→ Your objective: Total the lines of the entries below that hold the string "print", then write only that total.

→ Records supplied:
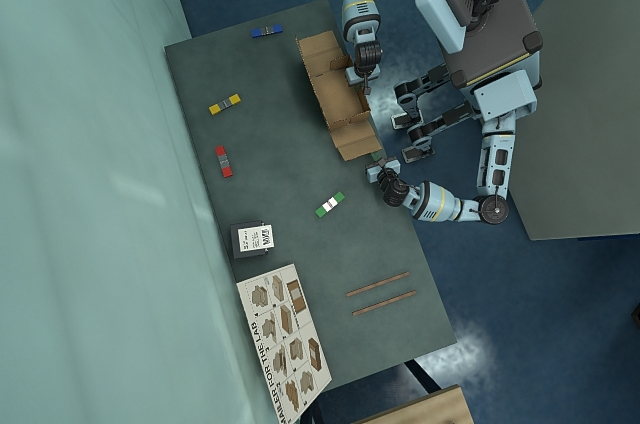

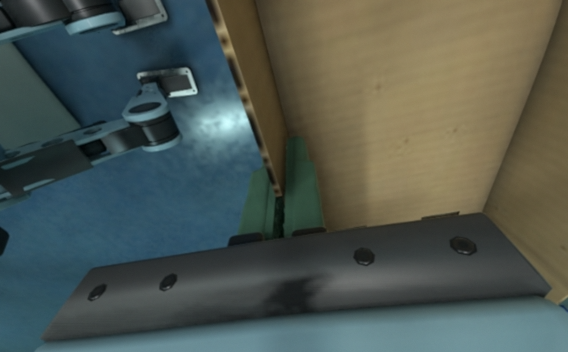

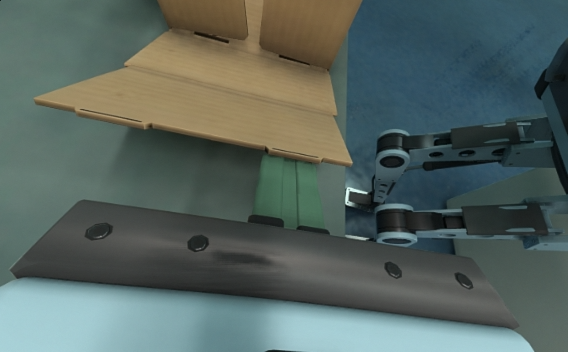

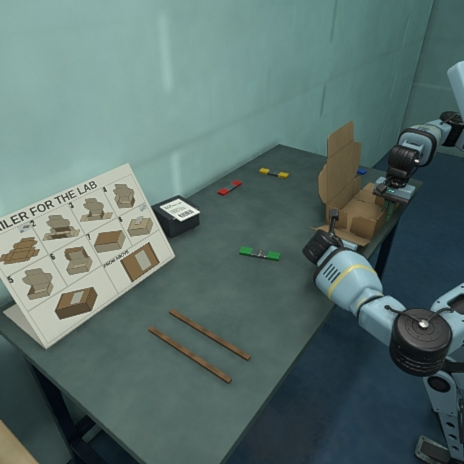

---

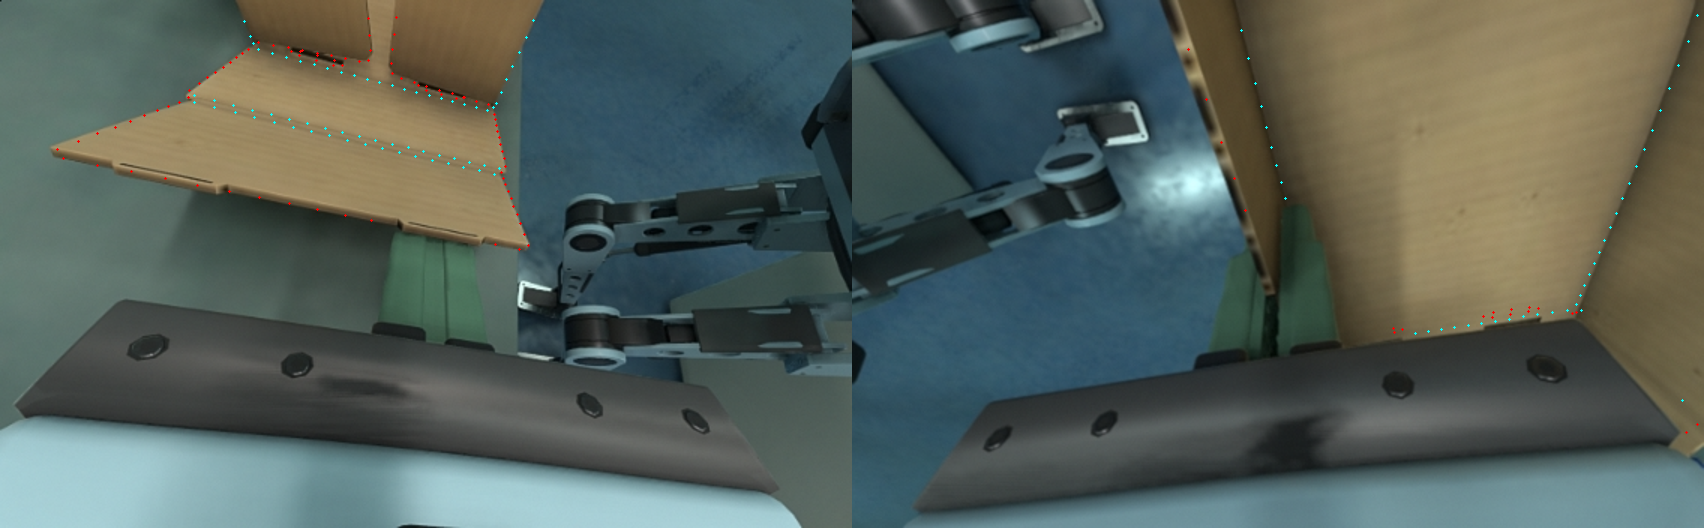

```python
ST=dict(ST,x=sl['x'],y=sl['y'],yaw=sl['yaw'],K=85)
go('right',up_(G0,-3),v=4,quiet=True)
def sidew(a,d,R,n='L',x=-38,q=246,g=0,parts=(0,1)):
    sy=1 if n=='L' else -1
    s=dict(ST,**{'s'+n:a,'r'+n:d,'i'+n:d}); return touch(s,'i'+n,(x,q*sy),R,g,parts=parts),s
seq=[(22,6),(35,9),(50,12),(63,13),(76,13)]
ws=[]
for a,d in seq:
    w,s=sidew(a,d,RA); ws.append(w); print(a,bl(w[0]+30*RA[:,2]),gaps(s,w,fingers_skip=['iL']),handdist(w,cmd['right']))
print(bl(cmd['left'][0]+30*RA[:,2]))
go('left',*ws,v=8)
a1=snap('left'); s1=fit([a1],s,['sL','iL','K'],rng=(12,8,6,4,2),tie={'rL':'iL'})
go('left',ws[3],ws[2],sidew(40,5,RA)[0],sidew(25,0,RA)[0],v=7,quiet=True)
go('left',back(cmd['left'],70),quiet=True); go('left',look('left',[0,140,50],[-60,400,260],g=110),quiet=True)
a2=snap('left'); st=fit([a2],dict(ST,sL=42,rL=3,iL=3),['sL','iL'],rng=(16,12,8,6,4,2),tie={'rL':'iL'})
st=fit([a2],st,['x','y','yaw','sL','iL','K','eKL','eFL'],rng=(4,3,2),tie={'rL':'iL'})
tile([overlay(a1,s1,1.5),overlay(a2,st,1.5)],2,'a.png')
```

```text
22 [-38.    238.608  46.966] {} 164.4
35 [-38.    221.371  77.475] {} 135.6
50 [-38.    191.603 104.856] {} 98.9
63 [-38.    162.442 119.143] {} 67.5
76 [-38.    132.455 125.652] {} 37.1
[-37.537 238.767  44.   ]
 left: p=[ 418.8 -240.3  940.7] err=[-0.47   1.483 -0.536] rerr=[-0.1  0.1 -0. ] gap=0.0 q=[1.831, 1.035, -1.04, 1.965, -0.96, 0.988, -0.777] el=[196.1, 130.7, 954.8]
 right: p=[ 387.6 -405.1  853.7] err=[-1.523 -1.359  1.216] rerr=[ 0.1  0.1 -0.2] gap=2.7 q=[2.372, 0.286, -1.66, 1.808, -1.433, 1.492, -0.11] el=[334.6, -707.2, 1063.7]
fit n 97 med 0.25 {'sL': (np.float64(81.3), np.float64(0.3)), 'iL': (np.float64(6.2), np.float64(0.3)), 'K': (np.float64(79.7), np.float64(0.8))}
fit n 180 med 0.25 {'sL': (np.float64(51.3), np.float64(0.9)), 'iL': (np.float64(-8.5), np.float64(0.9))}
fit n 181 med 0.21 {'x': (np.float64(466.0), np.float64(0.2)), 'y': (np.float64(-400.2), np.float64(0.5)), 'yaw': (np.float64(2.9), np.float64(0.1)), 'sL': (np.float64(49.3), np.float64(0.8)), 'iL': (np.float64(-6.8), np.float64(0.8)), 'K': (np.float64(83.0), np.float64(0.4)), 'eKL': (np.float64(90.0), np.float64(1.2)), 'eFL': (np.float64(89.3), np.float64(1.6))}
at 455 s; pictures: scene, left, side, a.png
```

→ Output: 2